Adam Friedman, MD, FAAD, is an associate professor of dermatology in the department of dermatology at George Washington School of Medicine and Health Sciences in Washington, DC where he also serves as the Residency Program Director and the Director of Translational Research. He is currently investigating novel nanotechnologies that allow for controlled and sustained delivery of a wide spectrum of physiologically and medicinally relevant molecules with an emphasis on treating infectious diseases.
How is nanotechnology changing the practice of dermatology?
Dr.
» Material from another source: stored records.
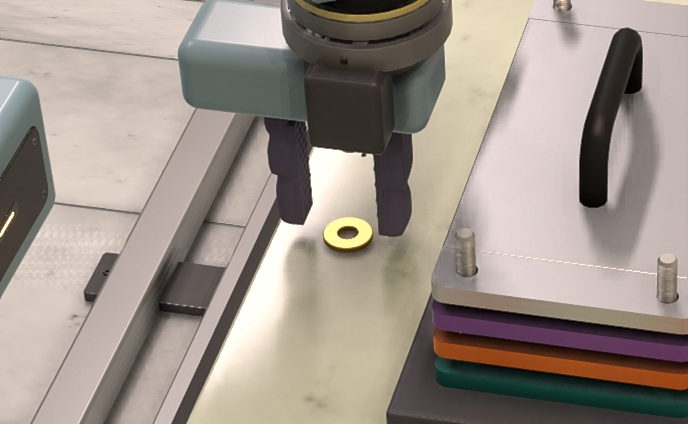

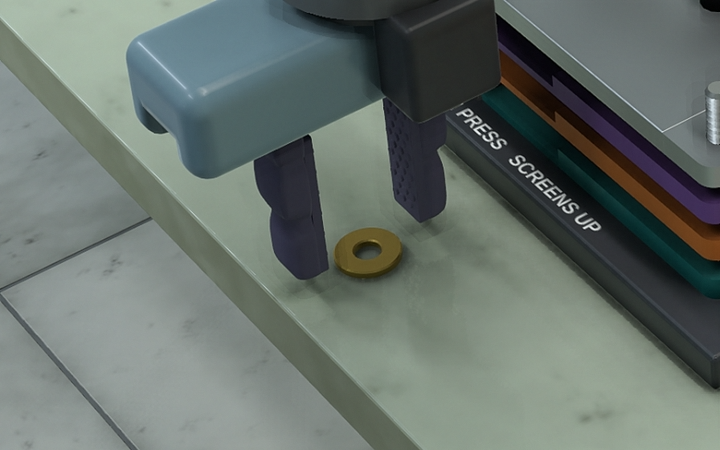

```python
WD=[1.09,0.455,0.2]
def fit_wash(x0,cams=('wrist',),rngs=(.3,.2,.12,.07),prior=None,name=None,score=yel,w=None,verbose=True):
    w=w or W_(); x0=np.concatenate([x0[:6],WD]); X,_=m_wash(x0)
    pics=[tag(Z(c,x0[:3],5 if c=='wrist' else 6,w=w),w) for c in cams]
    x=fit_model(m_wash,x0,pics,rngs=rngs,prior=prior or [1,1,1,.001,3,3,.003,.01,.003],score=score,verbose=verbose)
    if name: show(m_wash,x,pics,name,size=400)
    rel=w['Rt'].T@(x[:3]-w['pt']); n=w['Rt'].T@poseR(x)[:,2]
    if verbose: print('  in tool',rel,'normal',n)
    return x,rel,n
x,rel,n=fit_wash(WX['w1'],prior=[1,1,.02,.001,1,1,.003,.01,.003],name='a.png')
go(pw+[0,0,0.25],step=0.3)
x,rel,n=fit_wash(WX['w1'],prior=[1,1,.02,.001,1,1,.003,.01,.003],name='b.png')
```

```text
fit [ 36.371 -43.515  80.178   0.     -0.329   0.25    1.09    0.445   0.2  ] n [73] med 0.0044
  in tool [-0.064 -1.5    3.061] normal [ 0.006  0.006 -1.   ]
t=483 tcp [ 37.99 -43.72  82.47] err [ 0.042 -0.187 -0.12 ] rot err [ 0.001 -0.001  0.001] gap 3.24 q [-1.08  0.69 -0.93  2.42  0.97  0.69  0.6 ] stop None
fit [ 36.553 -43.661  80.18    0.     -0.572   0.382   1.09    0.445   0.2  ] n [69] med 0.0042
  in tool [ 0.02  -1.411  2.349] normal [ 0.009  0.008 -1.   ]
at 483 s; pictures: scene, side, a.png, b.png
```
Friedman: Nanotechnology, the study, manipulation and development of materials at the billionth of a meter scale, confers numerous benefits to the practice of dermatology, but let’s stick with some very basic ones.
First, at the nanoscale, topically applied ingredients can be made invisible (as they do not scatter visible light) and suspended in cosmetically elegant vehicles which could not have been possible at the macroscale, making them more consumer-compliance friendly. Nanoscaled delivery vehicles, due to their size, can sit and remain on the skin more evenly and for longer periods of time, creating 1) an occlusive film, and by definition, decreasing transepidermal waterloss (always a win); and 2) a depot effect, allowing for sustained release of active ingredients over time or/and improving penetration through the stratum corneum. A topical agent is only as good as its ability to get where it needs to be. We have already witnessed the impact of nanomaterials in the consumer space with more effective and consumer-friendly sunscreens and anti-aging ingredients which are more stable and penetrate the barrier better to reach their biological targets.
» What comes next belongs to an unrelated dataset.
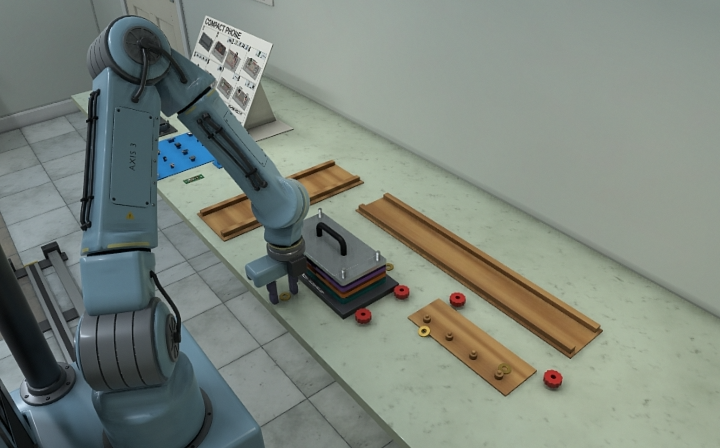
What are some of the more exciting nanotechnology applications?
Dr. Friedman: I think some of the most exciting applications are utilizing nanotechnology to deliver undeliverables, so to speak. Active agents that either don’t have good bioavailability or solubility, like the potent anti-inflammatory, anti-infective, and anti neoplastic polyphenol Curcumin, or stability/survivability, like small interfering RNA that can purposefully silence genes to exert a wide range of impacts from shrinking tumors to accelerating wound healing. Even more importantly, nanomaterials can be purposefully designed to carry out incredible chemical reactions such as generating nitric oxide (NO) from it’s precursor sodium nitrite through a novel pathway facilitated by the structure of the nanomaterial itself.
That’s the beauty of nanotechnology—you can pick and choose your ingredients to design a unique material with the clinical target in mind. This can include a nanoparticle that only releases its contents when exposed to a certain pH; nanospheres that aggregrate to form a macrostructure in response to a change in sheer stress; and nanocrystals that respond to external magnetic forces, but don’t themselves exert a magnetic field, to be guided to any location in the body. The sky’s the limit.
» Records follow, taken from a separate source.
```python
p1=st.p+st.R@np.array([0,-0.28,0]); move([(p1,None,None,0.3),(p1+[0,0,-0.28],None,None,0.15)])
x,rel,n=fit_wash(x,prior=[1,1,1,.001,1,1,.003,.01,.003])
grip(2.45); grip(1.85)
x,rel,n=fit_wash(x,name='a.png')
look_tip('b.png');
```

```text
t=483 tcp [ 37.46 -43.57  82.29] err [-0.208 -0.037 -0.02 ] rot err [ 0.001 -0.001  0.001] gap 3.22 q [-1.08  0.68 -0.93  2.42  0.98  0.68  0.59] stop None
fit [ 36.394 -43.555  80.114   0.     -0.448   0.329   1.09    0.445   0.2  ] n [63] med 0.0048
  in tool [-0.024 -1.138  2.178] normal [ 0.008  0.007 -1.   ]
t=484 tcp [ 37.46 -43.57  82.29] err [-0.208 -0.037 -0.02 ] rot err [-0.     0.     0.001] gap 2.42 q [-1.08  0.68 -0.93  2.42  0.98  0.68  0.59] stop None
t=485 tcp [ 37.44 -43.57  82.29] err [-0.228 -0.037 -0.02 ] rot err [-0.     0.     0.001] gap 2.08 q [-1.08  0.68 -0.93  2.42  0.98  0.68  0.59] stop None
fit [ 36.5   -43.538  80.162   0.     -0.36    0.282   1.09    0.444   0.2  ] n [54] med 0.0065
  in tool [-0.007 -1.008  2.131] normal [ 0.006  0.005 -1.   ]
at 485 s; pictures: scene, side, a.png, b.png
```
Why would nanotechnology by more effective at treating infected wounds?
Dr. Friedman: Would you rather use a tiny dart to hit a massive target or vice versa? Bacterium and fungi are huge at the nanoscale. The likelihood of your nanoscaled anti-infective hitting its mark is much greater then its bulk counterpart. Furthermore, as you shrink the size of a material, its surface area to volume ratio exponentially increases, meaning you have a super reactive surface, once again increasing the likelihood that your bug buster nanoparticle will reach its target and interact with it.
There are multiple studies, even some of my own, showing nanoparticles literally lining up along the cell wall or membrane of these pathogens on electron microscopy, ultimately resulting in their death. Nanomaterials delivering antibiotics/fungals or antimicrobial agents can be designed to fuse with these external structures, creating a depot effect and allowing drug to flow through into the pathogen cells and overwhelm any potential resistance mechanisms. One could also design a nanomaterial to deliver synergistic or combo anti-infective therapies to improve efficacy and lessen the risk for antimicrobial resistance. As dermatologists we are already down with this concept as we use many combo therapies for a wide range of disease states.
Lastly, as mentioned early, nanomaterials can be used to generate or deliver highly unstable gases like NO, our own bodies’ evolutionarily conserved weapon against all microbes. NO is a triple threat: a direct cytotoxic, cytostatsic, and immunomodulatory agent, therefore providing the most powerful anti-infective impact. Only through nanotechnology can this biological marvel be translated to the bedside.
What role does nano-crystalline silver play in managing skin and soft tissue infections?
Dr. Friedman: They are two general classes of materials that at the nanoscale are inherently antimicrobial. The first are cationic metals, like silver, that when reduced to the nanoscale, can both get at pathogens much easier but also disassociate their positively charged cations much easier, which then go on to obliterate the negatively charged pathogens. There are numerous silver gels and dressings on the market because of both the established safety and efficacy of nanosilver. The best time to use nanosilver is early in wound healing, when even just colonized bacterium can prevent progression of wound healing. The other category includes organic materials like soy bean oil or chitosan (derived from chitin) and curcumin, all of which have significant data though mostly in the pre-clinical space.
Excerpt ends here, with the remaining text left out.